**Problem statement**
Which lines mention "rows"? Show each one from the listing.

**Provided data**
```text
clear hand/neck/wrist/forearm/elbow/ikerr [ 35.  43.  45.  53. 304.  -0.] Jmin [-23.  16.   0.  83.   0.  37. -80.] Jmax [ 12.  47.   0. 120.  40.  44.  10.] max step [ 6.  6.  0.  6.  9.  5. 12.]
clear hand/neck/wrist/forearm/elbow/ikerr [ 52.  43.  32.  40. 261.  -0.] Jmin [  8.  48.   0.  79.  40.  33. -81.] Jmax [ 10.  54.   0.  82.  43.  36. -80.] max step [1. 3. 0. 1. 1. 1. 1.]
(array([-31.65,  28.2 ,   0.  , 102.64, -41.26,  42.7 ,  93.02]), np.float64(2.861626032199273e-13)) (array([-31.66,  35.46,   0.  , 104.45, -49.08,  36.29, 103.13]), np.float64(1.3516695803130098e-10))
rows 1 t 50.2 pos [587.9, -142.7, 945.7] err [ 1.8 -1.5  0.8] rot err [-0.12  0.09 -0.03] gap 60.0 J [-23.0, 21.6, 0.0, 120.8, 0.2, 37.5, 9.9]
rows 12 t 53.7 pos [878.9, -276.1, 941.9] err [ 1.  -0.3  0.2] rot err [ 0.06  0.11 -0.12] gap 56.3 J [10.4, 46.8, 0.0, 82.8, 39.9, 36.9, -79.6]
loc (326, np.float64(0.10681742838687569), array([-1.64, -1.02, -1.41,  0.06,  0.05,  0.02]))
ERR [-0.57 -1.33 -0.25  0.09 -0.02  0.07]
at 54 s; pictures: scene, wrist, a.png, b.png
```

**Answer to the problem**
rows 1 t 50.2 pos [587.9, -142.7, 945.7] err [ 1.8 -1.5  0.8] rot err [-0.12  0.09 -0.03] gap 60.0 J [-23.0, 21.6, 0.0, 120.8, 0.2, 37.5, 9.9]
rows 12 t 53.7 pos [878.9, -276.1, 941.9] err [ 1.  -0.3  0.2] rot err [ 0.06  0.11 -0.12] gap 56.3 J [10.4, 46.8, 0.0, 82.8, 39.9, 36.9, -79.6]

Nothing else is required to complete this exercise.